I just finished the TV show Sintonia, a Brazilian Netflix Serie talking about the stories of a bunch of kids from Vila Áurea, a favela of one of the biggest cities of the country. Incredibly talented people, most of them bounded by their very hard life conditions, where violence, criminality, poverty make their living extremely challenging.
Two days ago, I was at the Italian embassy renewing the passport, out of pages, and by simply sitting there for less than an hour I grasped few stories of people like me trying to sort out some documents.
“Like me” is what is not right here. These words are awkwardly resounding in my head. I was in and out in 50 minutes with my passport there. Appointment taken, smooth procedure, fast processing … just because I am an Italian citizen well taken care of by my compatriots.
I did not choose to born in the country hosting the 5th best passport in the world in terms of ”easiness to travel”, yet I don’t think about how this very simple, not chosen, basic asset of mine makes my life so much easier.
In the restaurant I opened not even a year ago we hired a two Brazilians, two Capeverdian, and of course we had them immediately sign a regular contract, and three of them will get their resident permit sorted thanks to this job.
Two of them are under 30 years old, they have a baby of 2 and 3 years respectively back in their home countries, and unlikely to be able to see them for few more months, for administrative and economical reason, but they came to Lisbon because they are fighting for a better life, and also very often doing the jobs that not many “locals” are willing to do and certainly without the same commitment, energy and drive.
You cannot be untouched when you encounter a life of suffering, yet you can’t save everyone.
Where is the fine line?

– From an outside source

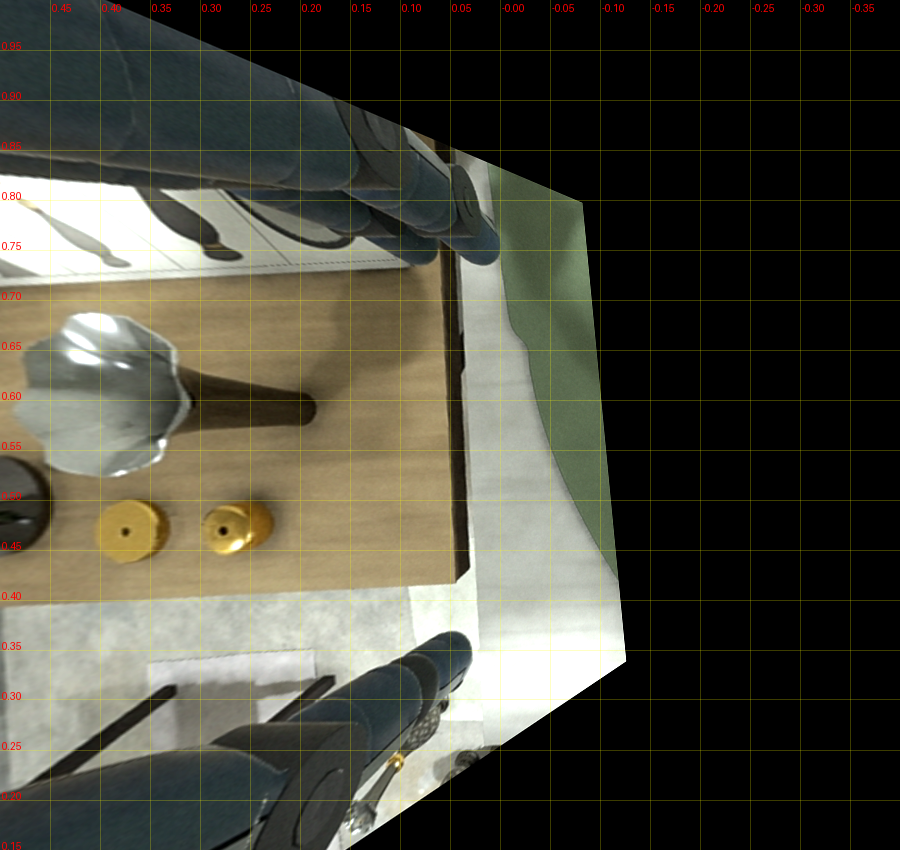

Have no idea.
But I do know one thing: the opportunities to make even the smallest difference are endless in this world, and if you believe that make any day of any life an inch better is worth fighting for, then you have no excuses.

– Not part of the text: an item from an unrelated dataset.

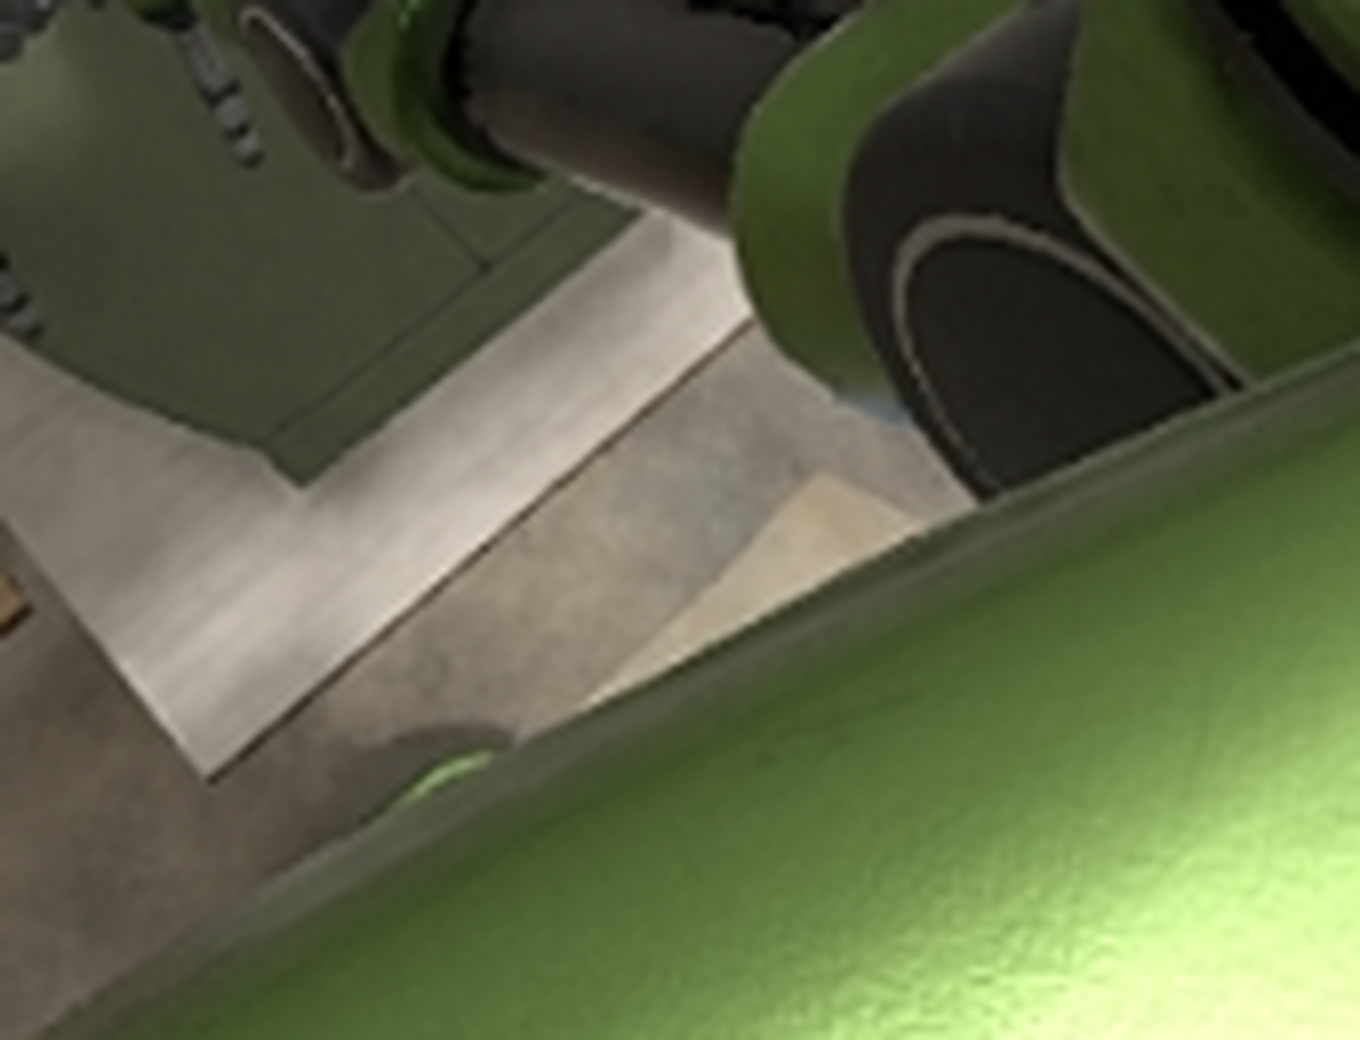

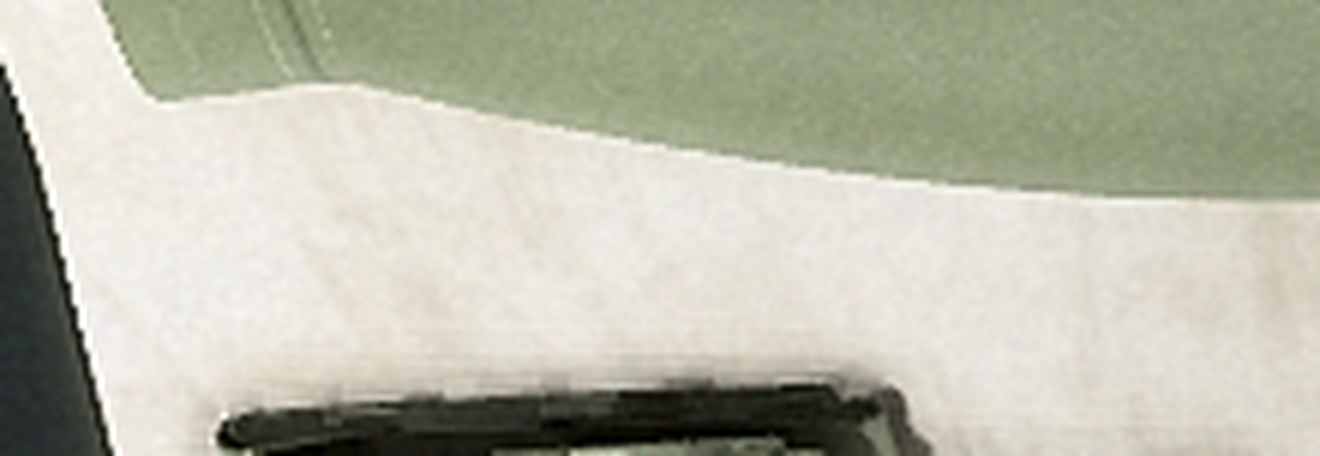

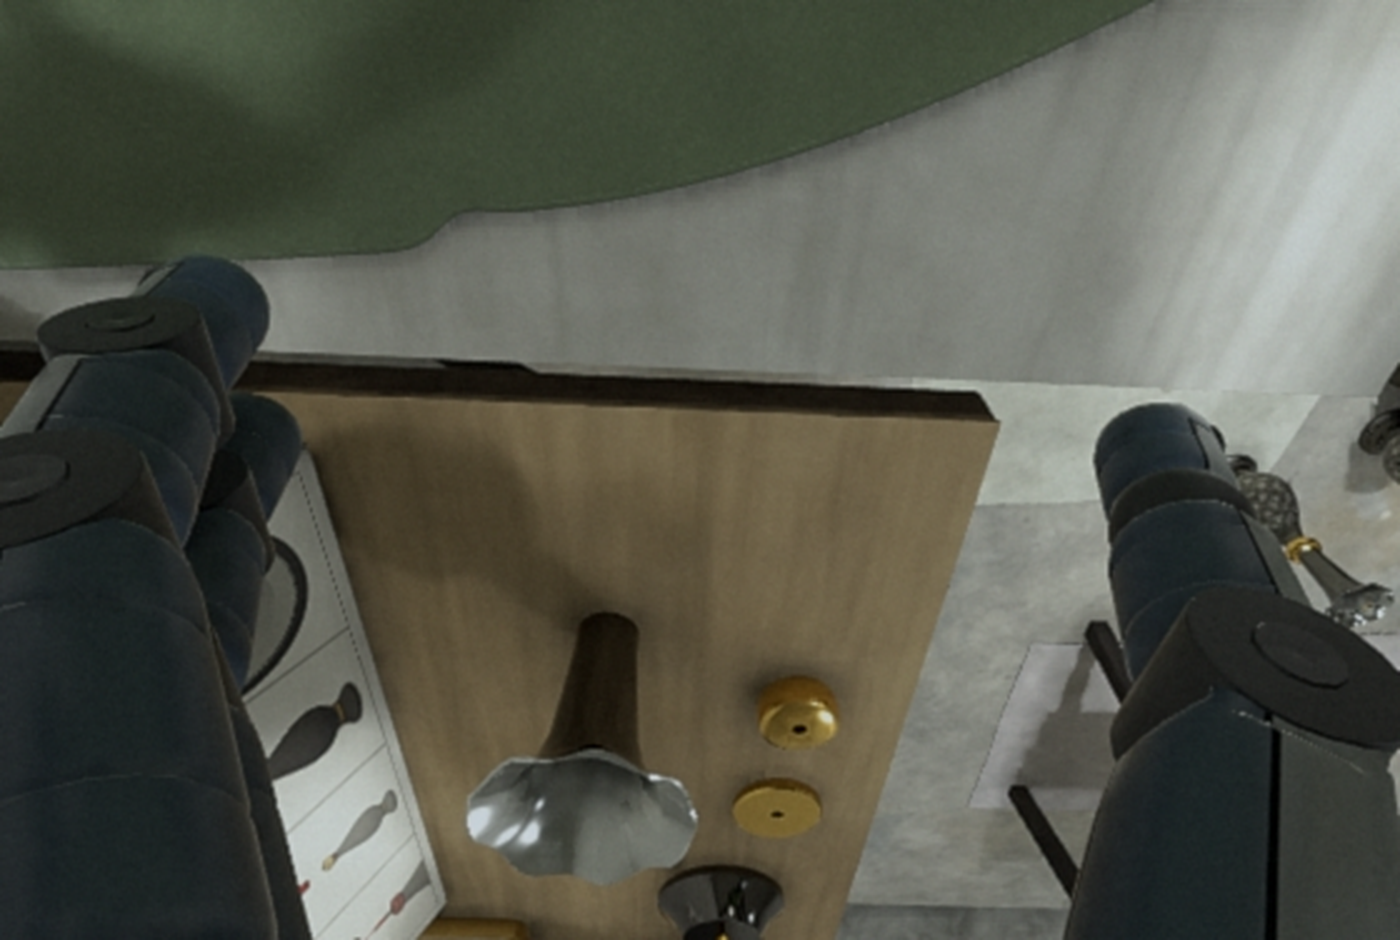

Please expect betrayal, indifference, injustice, unfairness, and anger for no reason as a reaction to some of your actions, and every time something like this happen think you are not doing this to get karma points or to ramp up one more stairs to paradise, nor for getting likes on Instagram or TikTok followers.
Sometimes the people you think you are helping are helpless themselves, and unaware, and completely indifferent and ungrateful, but – again – if you help because you expect something in return then don’t, do yourself a service.
It does’t make me feel any better to realise how unaware I am sometimes of the very simple, everyday life conditions I enjoy just because I was born in Italy and not in a small village in Angola.
Some of us never truly experiment tough life contexts until something really hard hit their ways (which is of course something not to wish to anyone). It is, though, an eye opener when you either live it or witness it from so close that you can’t get your sight away from it. The way you react will tell a lot about yourself, and can be one of the most powerful lessons life will ever teach you.